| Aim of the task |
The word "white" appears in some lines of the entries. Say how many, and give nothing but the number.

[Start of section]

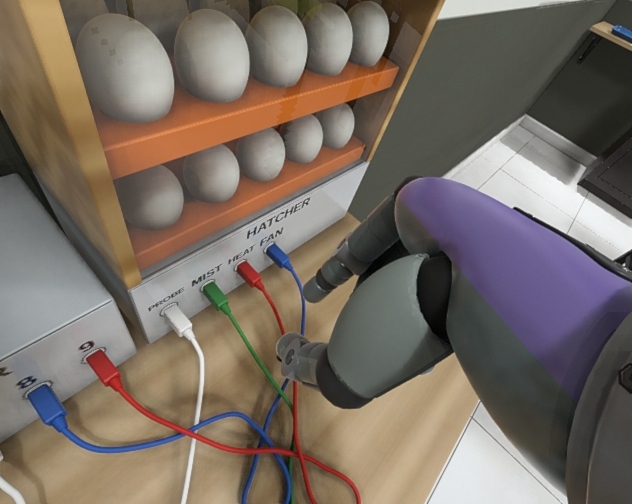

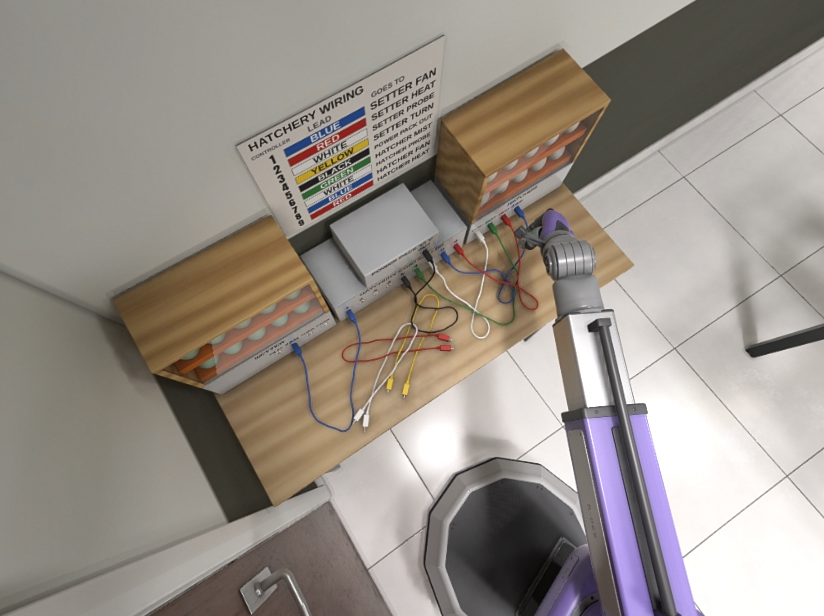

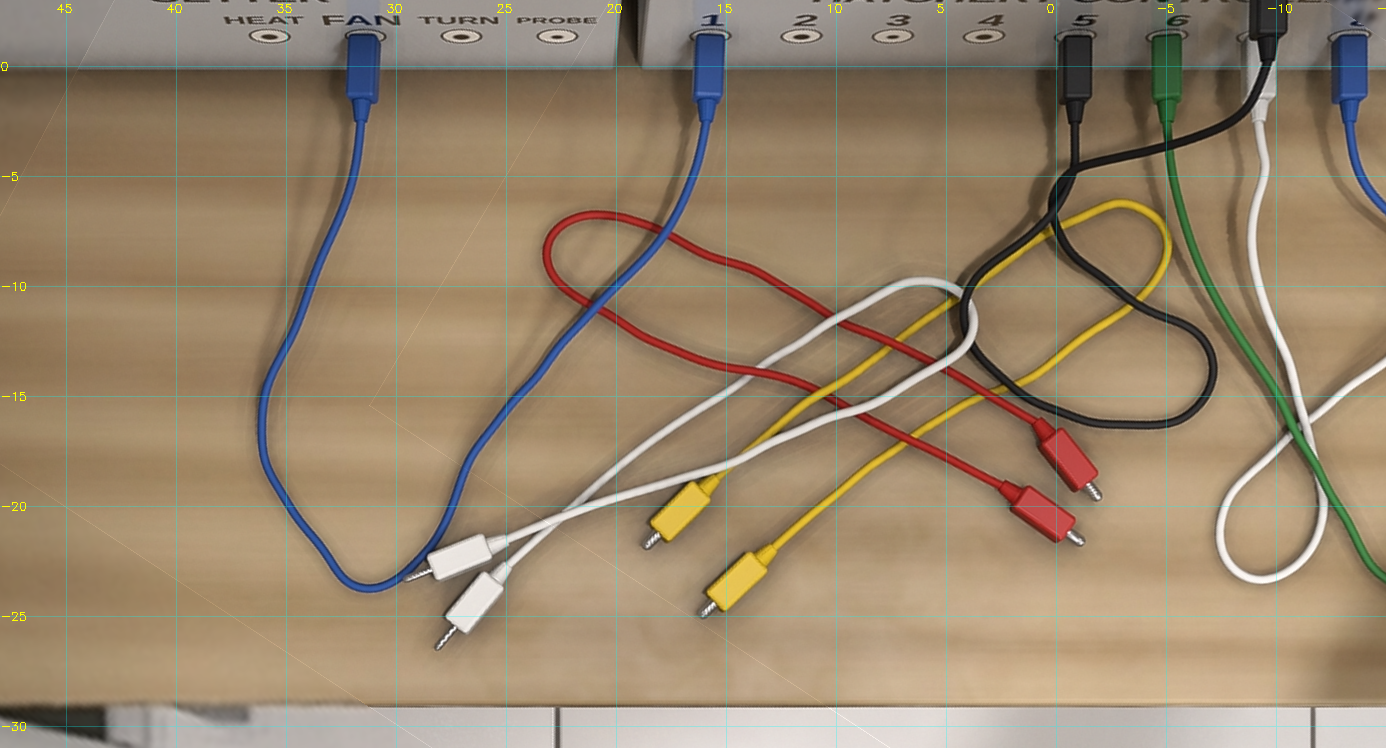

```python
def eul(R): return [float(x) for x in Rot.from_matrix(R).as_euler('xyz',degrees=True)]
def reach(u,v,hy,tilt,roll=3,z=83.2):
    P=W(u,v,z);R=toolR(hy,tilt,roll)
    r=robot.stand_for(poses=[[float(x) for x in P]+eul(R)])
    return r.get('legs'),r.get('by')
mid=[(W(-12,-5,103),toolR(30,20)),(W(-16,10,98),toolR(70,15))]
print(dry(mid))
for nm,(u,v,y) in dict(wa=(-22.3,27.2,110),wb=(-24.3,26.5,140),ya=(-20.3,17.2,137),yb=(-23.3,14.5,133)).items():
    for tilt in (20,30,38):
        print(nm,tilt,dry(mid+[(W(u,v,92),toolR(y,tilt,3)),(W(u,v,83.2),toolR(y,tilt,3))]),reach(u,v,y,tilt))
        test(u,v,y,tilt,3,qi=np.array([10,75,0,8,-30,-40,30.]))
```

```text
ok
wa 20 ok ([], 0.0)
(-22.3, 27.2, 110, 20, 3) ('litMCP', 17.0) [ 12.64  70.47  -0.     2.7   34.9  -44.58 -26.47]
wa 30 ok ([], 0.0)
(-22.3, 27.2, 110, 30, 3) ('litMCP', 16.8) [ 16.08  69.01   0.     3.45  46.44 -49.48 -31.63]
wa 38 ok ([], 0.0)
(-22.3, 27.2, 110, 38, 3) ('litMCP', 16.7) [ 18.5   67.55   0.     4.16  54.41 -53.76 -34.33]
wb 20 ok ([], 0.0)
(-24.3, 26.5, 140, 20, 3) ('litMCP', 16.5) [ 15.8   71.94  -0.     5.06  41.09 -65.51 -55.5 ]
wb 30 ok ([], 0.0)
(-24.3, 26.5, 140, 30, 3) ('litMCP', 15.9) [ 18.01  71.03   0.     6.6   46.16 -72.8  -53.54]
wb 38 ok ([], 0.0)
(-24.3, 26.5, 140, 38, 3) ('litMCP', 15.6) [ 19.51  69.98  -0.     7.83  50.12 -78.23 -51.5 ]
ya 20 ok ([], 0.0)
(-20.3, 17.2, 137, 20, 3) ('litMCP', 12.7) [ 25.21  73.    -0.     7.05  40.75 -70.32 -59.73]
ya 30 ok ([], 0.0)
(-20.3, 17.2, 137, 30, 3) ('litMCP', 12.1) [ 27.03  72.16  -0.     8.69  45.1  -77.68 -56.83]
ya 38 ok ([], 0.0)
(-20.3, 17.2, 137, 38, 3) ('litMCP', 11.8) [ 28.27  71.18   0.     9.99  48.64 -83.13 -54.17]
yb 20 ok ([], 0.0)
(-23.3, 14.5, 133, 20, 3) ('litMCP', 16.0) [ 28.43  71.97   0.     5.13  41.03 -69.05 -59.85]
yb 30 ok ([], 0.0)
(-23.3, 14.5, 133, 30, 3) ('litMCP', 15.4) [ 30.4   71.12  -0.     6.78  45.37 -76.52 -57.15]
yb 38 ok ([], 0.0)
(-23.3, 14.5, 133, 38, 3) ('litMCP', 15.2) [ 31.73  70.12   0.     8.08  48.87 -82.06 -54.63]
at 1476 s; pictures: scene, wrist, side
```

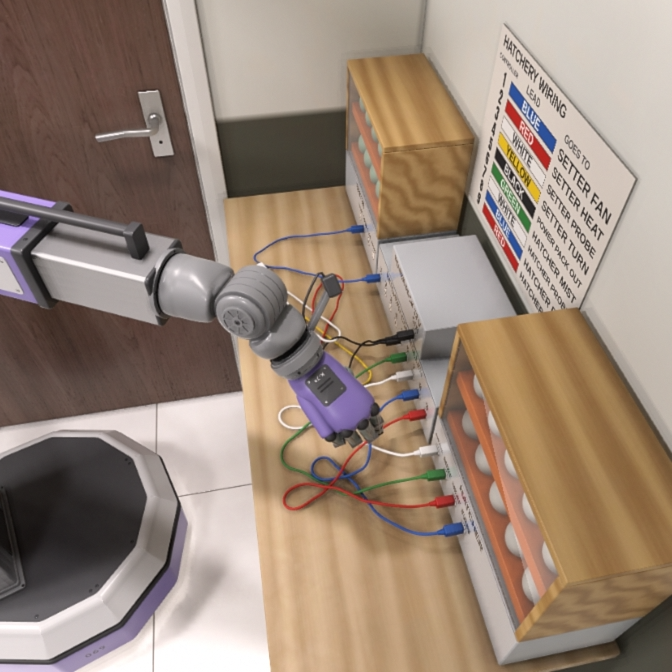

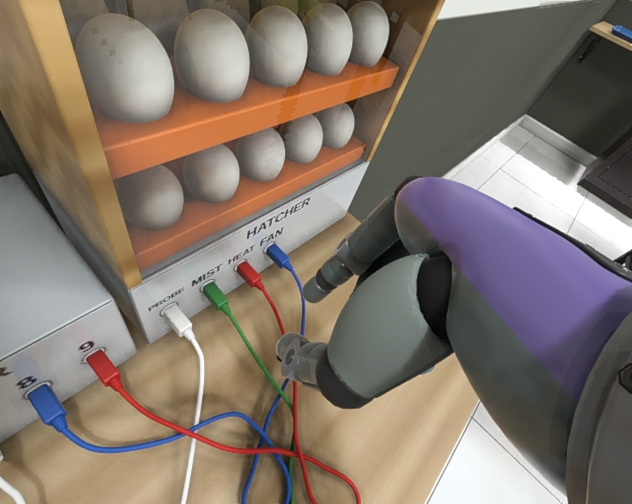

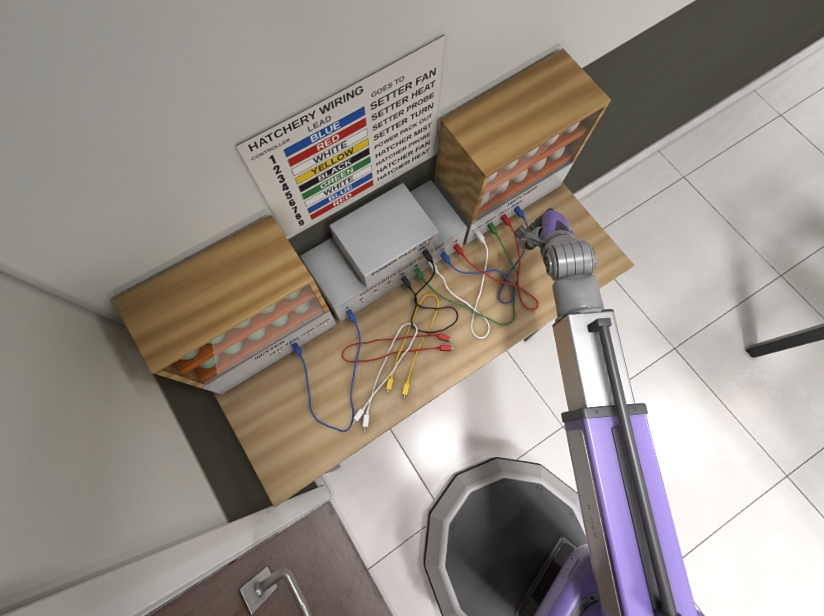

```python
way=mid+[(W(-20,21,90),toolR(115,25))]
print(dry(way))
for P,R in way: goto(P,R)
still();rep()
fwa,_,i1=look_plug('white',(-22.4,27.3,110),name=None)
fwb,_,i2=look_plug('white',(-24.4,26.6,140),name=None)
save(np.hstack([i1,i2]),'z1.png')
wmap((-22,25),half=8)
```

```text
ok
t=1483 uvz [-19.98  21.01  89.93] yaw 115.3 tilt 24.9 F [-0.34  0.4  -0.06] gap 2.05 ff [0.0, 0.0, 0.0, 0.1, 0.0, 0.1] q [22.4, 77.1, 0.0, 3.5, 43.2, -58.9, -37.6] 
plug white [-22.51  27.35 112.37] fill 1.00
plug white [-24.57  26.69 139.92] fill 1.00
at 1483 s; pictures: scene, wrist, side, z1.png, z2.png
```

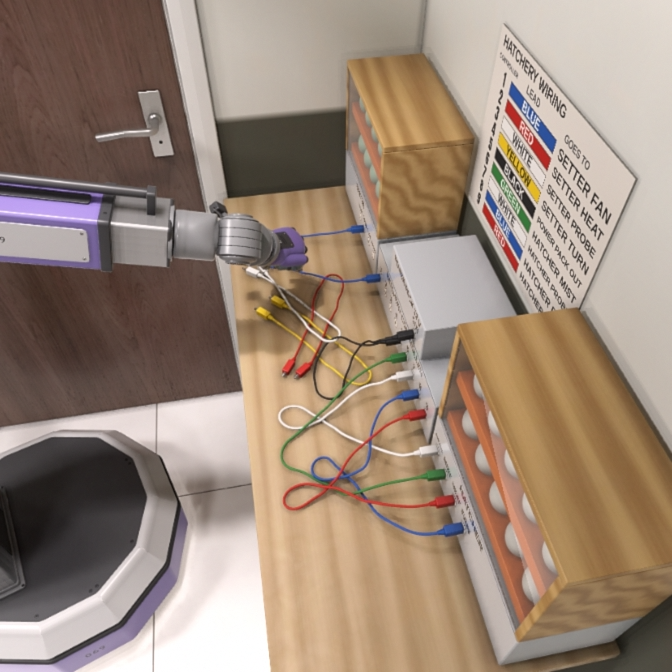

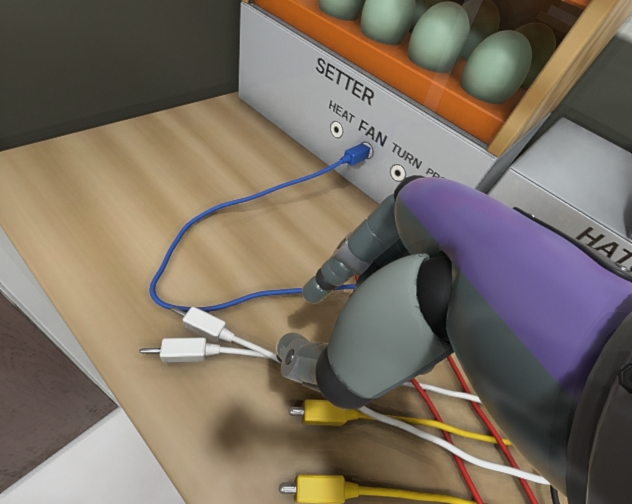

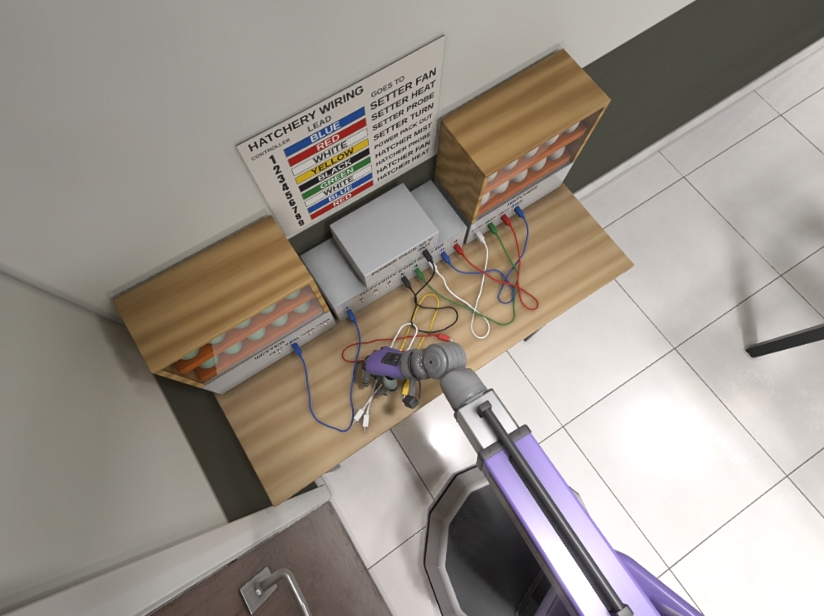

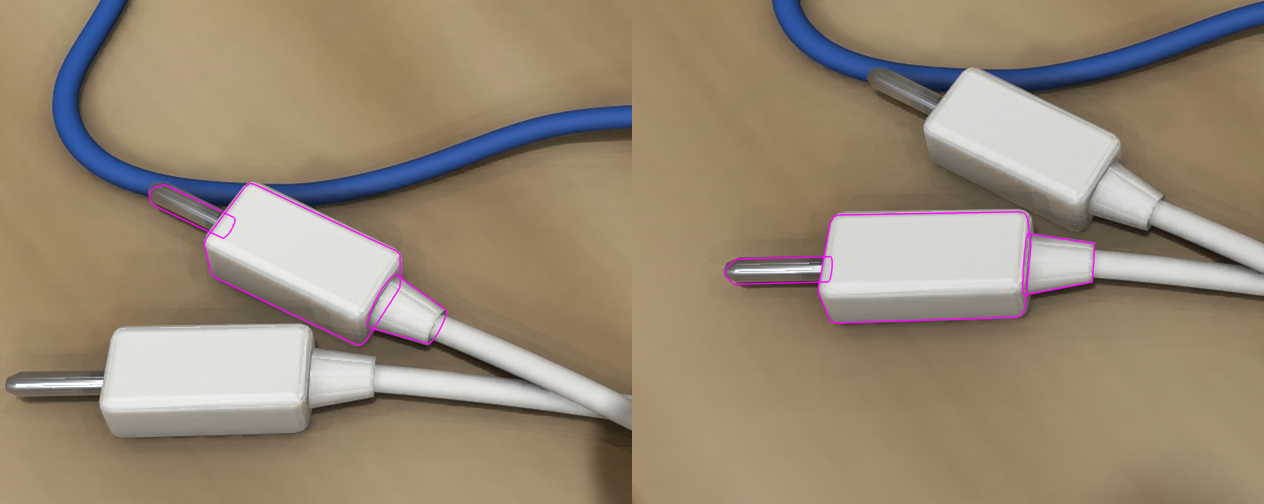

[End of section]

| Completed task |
4